Ari’s 3x great-grandfather Meyer Loshak was born on 4 April 1884 in a town that is now called Hritsiv in Ukraine.
Before WWI the town was called Gritsev, and it was in the Volhynia district of the Russian Empire. In 1879, the year of the Russian census, the Jewish population of the town was 979. There was a pogrom there on 21 Sept 1917. The town was captured by the Germans on 5 July 1941, and a ghetto was established. All the Jewish people of the town (c.1900 at that time) were murdered either in 1941 or in 1942 after being transferred to another ghetto.

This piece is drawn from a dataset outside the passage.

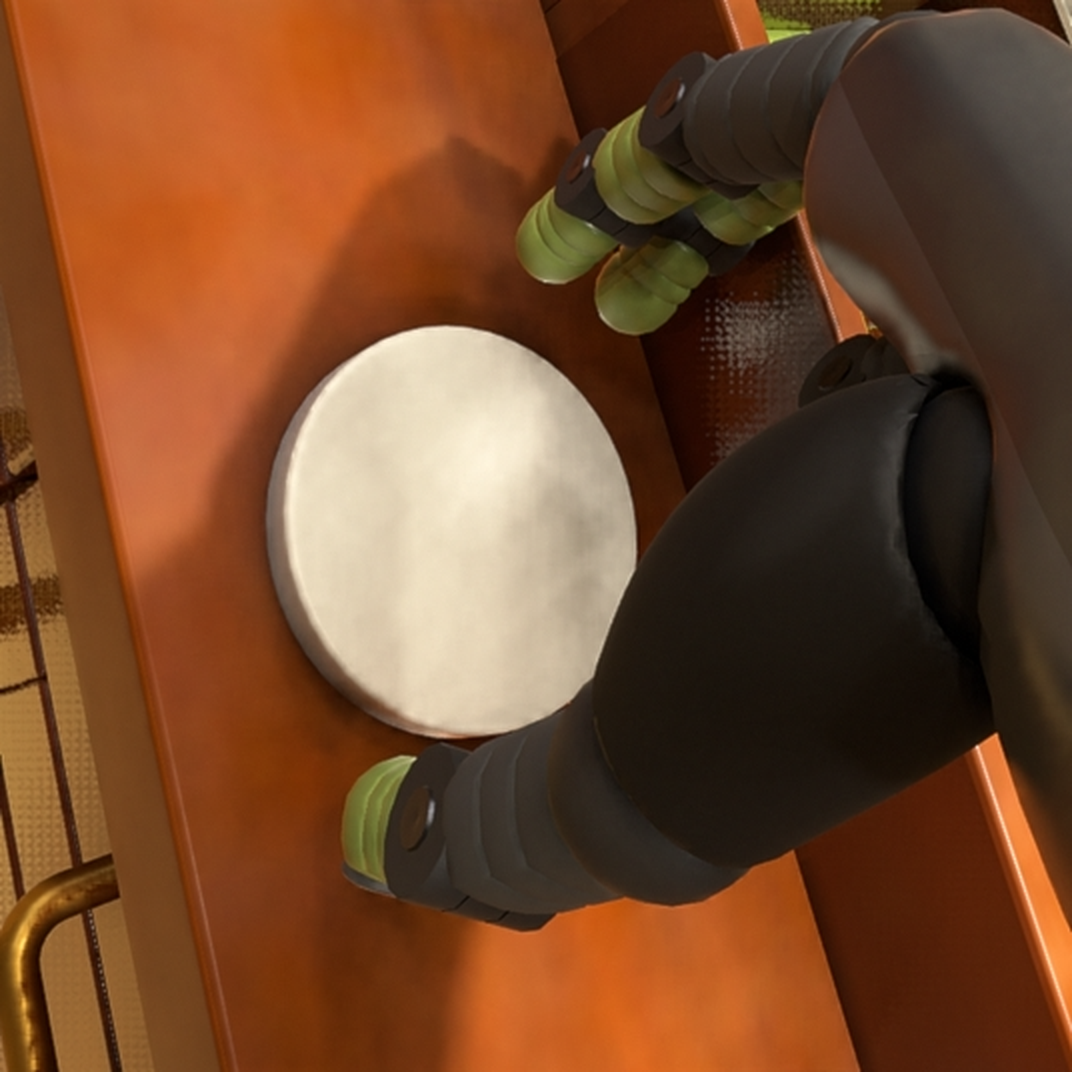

Meyer was the son of Lazarus (Eleazer) Loshak and Dvossie Singer. He came to England in 1906, following the 1905 Russian Revolution. His son Harry has given us the story:
“He was the youngest but one of a large family. He soon displayed a formidable aptitude at the casuistic arguments about the significance of the sacred texts. The result was that he was regarded by his teachers and his father as destined to become a rabbi. He had a remarkable gift for languages. Yiddish was his mother tongue. He quickly acquired the Hebrew and Aramaic needed for the Talmud. Before the age of 13 he had also learnt to read and speak Russian as well as the Ukrainian dialect. When he came to Britain in 1906 he soon became fluent in English, which he spoke without trace of a foreign accent. Having learnt Russian he read widely in Russian literature, both the classic authors and contemporary left-wing literature. It was the latter which, when he was about 14, led him to lose religious faith and to become an atheist, much to his father’s disgust. At 15, he left home and supported himself by teaching Russian to Yiddish-speaking Jews. He joined the Bund, a left-wing Jewish political group which was then allied to the Communist movement. As such, he took an active part in the unsuccessful 1905 revolution. Exactly what his role was, I do not know, but it led to a warrant for his arrest by the Tsarist police. He went into hiding and was later smuggled across the border into Germany to avoid probable deportation to Siberia. After spending a few weeks in Germany, he came to Britain on a ship from Hamburg to London.”
This passport was issued by the “Headman of Middle Class citizens of Settlement Grizev. The bearer of this document, the Middle Class citizen Meer Leizorovich Loshak, from Volynsky province, Zaslavski region, settlement Grizev, is discharged to various cities and settlements of the Russian Empire till 22 April 1904. Issued 22 April 1903.”
In London, “he took a room in a lodging house and, for a month or two, made a meagre living by selling neckties from a barrow in Petticoat Lane. A fellow lodger, named Pertschuk, who worked for a fur skin merchant in the City, told him of a vacancy at this merchant’s. My father applied for it and was appointed. He remained for a few years, when he left the job and set up in business as a fur skin merchant on his own account.”
This is a photo from 1906.
Meyer married Freida (Fannie) Nisman on 4 July 1907 in the Register Office in Whitechapel (I had never noticed before, but you can see that Joseph Pertschuk was a witness to the marriage).
We have many letters that Meyer wrote to his son and other family members, and the National Archives at Kew holds some of his business records. There are also many passenger records showing him travelling to New York on business. He became a British citizen in 1911.
Meyer and Fannie had four sons. This picture shows the family in 1928:
A claim to fame from the Jewish Chronicle, 14 Nov 1947:
Meyer died on 22 May 1937 at 26 Exeter Rd, Kilburn, at the age of 53 (the causes were syncope, coronary occlusion, coronary thrombosis), and was buried at Willesden Cemetery.
In his will he left many interesting bequests, including to his sister Leah Singer of Poland and her daughter Sosia Gejfman (I believe that they died in the Holocaust). He also mentions other siblings I did not know: “WHEREAS I have been allowing various sums of money monthly to each of my brothers O. Loshak of Tulchin Russia, [and] my sister Chissie Tachtenberg of Odessa Russia … it is my earnest wish that my wife should continue to make them allowances of at least Four pounds a month each.”
I would love to find any descendants of these relations, and more information about them.
An obituary of Meyer was published in the Fur News.